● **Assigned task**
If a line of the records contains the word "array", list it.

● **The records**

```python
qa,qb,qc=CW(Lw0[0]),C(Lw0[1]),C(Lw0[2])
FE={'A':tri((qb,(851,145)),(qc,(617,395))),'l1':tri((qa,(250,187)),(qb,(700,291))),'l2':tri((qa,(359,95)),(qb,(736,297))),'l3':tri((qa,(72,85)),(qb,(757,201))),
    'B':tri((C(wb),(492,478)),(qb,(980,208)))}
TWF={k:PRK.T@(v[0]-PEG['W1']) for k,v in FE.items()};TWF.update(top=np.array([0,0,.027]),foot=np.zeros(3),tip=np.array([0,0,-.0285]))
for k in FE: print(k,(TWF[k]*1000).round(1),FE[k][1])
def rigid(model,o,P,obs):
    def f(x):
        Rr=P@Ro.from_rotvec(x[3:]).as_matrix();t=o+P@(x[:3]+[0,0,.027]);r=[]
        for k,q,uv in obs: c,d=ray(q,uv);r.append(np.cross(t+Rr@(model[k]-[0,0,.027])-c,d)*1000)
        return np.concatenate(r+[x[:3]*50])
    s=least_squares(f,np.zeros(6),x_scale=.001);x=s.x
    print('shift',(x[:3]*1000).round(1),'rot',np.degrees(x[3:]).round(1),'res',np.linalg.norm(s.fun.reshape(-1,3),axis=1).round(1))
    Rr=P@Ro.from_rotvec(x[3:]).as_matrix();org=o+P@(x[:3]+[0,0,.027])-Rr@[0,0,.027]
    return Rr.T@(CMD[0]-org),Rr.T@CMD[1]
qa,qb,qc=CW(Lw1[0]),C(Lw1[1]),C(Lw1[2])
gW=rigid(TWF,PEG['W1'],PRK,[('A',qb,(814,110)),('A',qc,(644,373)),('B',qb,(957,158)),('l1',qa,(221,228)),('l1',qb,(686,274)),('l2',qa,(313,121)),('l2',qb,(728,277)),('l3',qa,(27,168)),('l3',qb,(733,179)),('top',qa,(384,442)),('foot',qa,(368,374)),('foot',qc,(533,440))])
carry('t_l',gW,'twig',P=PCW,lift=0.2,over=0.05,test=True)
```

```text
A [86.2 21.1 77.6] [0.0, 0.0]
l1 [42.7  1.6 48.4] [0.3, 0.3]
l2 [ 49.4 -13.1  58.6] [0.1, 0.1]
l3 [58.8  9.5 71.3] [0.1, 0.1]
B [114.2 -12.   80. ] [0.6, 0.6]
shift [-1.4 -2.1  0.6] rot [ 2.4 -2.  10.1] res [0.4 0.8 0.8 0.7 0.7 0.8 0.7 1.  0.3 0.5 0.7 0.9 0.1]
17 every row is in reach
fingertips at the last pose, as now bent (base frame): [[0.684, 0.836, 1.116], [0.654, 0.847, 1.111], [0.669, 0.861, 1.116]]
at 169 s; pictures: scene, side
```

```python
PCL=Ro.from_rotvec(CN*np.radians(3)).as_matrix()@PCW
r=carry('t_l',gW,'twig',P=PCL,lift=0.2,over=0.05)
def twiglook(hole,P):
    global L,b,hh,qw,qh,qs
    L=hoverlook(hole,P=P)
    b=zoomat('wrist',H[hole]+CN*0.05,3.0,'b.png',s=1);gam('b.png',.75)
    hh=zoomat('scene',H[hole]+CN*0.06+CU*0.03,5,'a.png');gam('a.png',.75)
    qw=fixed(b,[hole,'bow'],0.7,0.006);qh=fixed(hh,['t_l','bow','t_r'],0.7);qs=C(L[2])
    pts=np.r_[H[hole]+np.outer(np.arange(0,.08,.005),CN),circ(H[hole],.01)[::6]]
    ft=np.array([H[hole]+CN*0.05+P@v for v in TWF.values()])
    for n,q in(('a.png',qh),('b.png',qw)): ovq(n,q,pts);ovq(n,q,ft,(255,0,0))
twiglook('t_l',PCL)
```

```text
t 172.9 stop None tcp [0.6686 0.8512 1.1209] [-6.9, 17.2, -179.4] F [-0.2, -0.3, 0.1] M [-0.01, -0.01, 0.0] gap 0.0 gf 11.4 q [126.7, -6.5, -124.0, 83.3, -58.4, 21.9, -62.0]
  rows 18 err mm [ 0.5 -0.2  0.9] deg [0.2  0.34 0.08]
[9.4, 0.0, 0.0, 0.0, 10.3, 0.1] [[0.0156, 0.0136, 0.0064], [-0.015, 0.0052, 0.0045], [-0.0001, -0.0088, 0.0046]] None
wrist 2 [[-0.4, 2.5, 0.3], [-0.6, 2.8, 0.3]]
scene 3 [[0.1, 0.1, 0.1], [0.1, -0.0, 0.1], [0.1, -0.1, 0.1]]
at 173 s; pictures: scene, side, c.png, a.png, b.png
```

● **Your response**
TWF={k:PRK.T@(v[0]-PEG['W1']) for k,v in FE.items()};TWF.update(top=np.array([0,0,.027]),foot=np.zeros(3),tip=np.array([0,0,-.0285]))
    ft=np.array([H[hole]+CN*0.05+P@v for v in TWF.values()])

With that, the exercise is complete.